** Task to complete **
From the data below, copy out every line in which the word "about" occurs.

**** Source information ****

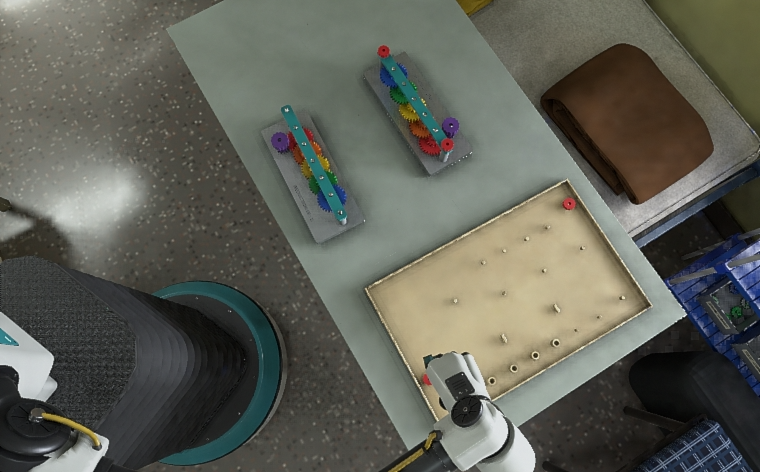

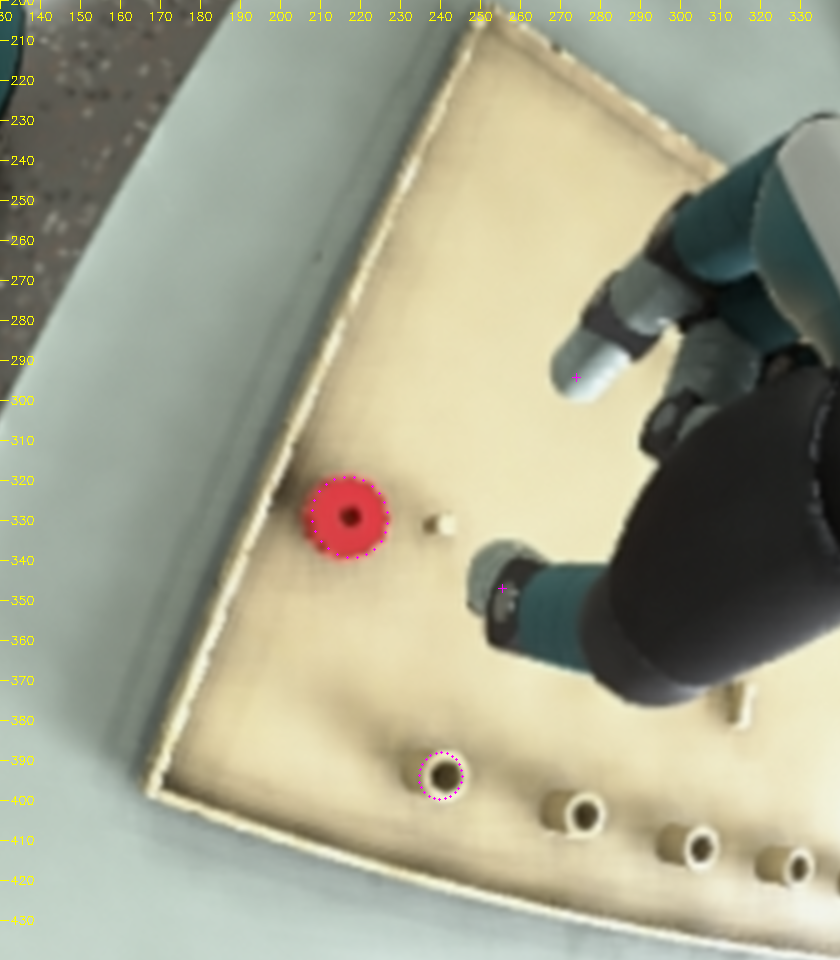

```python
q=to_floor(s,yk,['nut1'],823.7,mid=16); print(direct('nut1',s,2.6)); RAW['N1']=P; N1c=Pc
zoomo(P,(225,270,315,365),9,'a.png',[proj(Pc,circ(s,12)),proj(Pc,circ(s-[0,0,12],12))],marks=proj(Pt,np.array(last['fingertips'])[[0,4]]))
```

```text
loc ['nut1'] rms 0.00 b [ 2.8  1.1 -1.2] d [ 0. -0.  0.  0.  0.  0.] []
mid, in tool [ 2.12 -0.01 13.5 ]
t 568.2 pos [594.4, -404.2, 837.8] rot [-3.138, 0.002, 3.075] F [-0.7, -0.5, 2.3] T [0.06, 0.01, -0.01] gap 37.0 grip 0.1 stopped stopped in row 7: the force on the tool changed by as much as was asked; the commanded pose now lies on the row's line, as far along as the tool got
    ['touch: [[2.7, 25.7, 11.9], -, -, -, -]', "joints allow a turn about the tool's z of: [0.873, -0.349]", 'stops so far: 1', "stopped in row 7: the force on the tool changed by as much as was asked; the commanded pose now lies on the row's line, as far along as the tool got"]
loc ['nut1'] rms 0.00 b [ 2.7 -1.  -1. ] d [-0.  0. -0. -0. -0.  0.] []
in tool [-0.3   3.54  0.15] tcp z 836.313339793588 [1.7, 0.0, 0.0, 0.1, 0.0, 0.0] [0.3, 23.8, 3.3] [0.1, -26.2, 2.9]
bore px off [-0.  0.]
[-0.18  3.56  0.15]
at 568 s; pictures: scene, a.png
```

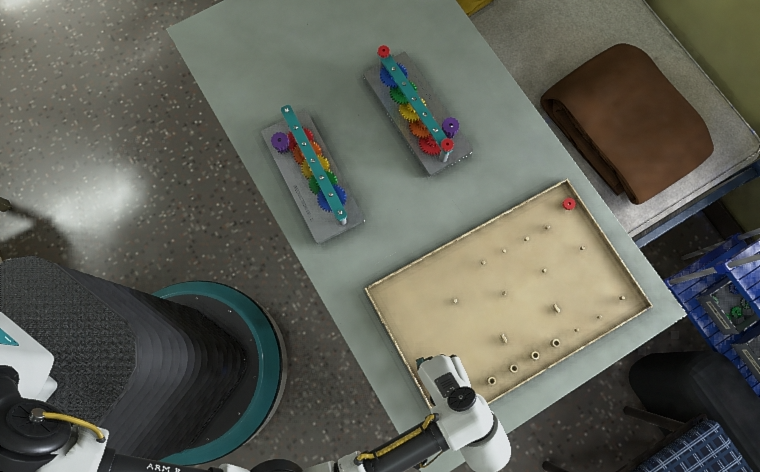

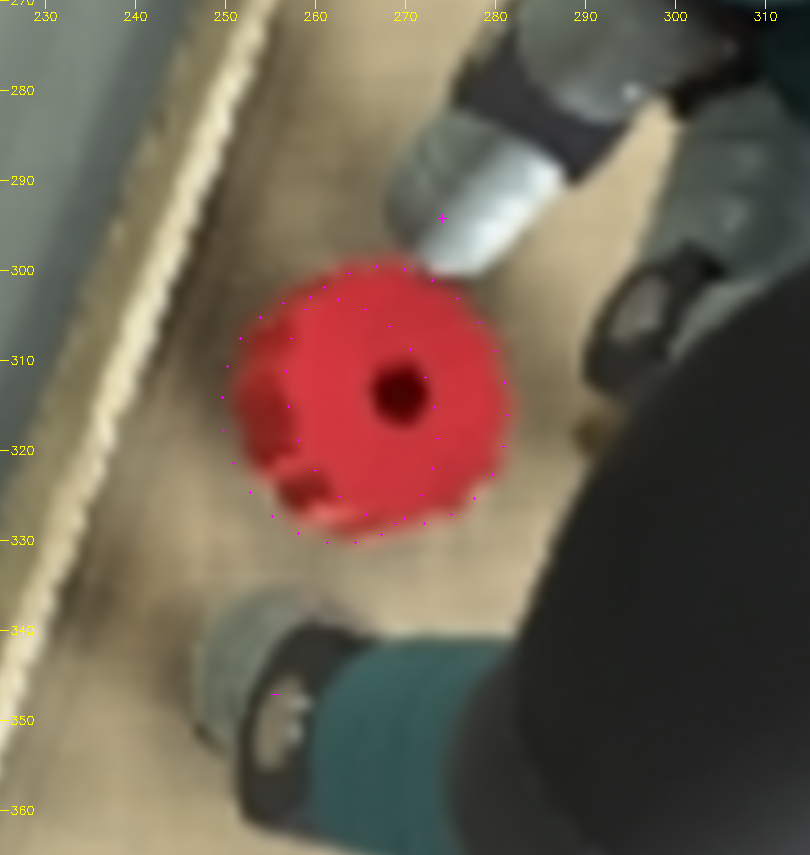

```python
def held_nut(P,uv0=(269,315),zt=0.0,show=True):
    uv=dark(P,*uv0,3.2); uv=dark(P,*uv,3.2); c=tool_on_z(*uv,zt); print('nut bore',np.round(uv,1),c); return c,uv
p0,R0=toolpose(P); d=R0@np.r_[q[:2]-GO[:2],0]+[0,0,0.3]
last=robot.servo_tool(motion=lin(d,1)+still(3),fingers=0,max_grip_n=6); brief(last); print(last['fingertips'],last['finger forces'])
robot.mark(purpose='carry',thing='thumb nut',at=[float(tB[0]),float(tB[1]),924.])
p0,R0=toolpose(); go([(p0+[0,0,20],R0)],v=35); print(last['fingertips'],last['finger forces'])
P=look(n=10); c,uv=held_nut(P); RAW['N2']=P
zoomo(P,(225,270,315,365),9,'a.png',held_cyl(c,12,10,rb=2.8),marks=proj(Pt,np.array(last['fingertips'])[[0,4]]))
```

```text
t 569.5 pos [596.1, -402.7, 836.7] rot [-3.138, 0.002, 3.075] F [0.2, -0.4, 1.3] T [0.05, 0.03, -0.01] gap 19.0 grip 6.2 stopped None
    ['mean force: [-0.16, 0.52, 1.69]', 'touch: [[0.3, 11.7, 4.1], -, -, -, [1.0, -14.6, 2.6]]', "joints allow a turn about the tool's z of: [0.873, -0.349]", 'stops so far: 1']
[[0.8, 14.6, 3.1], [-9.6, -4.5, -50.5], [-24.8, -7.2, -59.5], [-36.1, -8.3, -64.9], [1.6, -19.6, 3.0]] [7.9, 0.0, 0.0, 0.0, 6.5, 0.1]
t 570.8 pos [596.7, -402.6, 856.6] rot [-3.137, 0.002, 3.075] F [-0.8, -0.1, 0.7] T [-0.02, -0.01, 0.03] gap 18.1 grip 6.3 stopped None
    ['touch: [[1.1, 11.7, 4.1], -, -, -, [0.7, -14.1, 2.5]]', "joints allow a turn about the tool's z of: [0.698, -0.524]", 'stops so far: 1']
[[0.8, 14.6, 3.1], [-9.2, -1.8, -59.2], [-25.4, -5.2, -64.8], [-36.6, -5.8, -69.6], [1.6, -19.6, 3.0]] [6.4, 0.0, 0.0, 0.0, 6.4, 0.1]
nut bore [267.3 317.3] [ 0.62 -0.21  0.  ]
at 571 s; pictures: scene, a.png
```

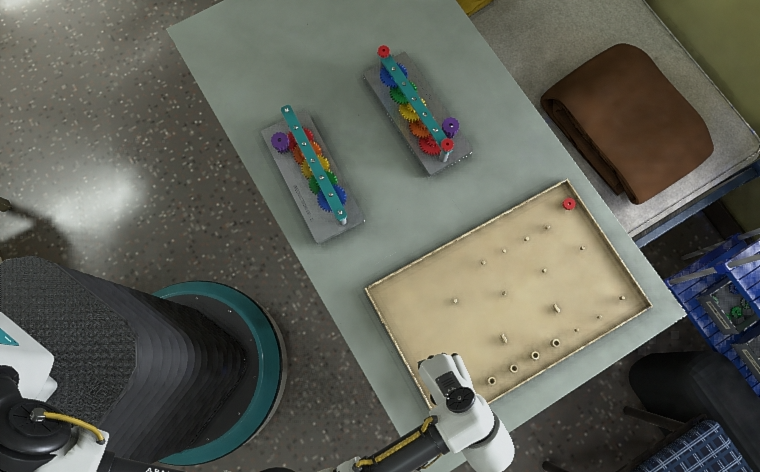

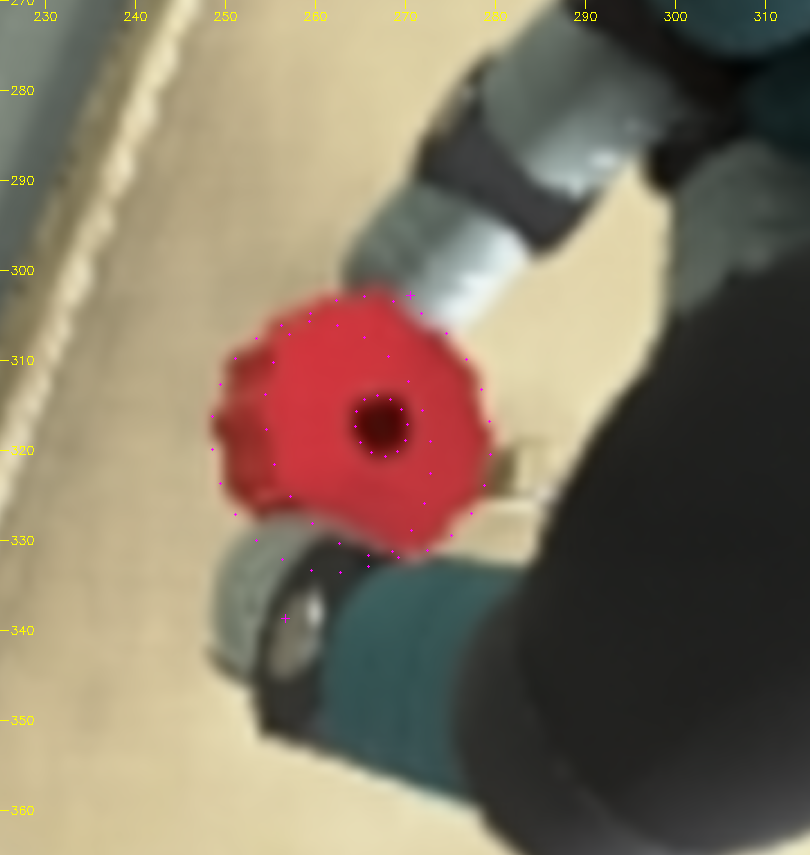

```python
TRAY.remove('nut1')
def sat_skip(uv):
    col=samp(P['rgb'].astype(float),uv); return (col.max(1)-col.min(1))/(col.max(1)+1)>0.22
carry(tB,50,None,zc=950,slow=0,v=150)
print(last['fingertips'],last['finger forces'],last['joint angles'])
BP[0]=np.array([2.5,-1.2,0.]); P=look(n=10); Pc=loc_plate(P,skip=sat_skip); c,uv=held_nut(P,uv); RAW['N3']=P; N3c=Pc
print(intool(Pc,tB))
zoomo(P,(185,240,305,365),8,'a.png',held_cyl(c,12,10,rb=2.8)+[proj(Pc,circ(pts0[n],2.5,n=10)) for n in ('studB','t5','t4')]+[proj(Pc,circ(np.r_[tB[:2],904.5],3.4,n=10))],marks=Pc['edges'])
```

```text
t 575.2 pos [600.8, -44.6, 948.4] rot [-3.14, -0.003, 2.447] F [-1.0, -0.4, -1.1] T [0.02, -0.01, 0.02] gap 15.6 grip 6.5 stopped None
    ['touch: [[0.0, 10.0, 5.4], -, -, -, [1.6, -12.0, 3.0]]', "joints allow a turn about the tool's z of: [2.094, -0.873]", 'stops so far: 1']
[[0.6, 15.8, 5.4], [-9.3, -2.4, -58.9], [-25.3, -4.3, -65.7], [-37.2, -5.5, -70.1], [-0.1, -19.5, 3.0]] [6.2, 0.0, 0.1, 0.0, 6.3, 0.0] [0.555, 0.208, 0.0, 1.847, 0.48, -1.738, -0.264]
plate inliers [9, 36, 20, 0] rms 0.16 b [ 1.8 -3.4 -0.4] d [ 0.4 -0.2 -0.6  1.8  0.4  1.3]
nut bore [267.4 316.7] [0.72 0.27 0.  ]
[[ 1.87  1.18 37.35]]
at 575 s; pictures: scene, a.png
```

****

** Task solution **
    ['touch: [[2.7, 25.7, 11.9], -, -, -, -]', "joints allow a turn about the tool's z of: [0.873, -0.349]", 'stops so far: 1', "stopped in row 7: the force on the tool changed by as much as was asked; the commanded pose now lies on the row's line, as far along as the tool got"]
    ['mean force: [-0.16, 0.52, 1.69]', 'touch: [[0.3, 11.7, 4.1], -, -, -, [1.0, -14.6, 2.6]]', "joints allow a turn about the tool's z of: [0.873, -0.349]", 'stops so far: 1']
    ['touch: [[1.1, 11.7, 4.1], -, -, -, [0.7, -14.1, 2.5]]', "joints allow a turn about the tool's z of: [0.698, -0.524]", 'stops so far: 1']
    ['touch: [[0.0, 10.0, 5.4], -, -, -, [1.6, -12.0, 3.0]]', "joints allow a turn about the tool's z of: [2.094, -0.873]", 'stops so far: 1']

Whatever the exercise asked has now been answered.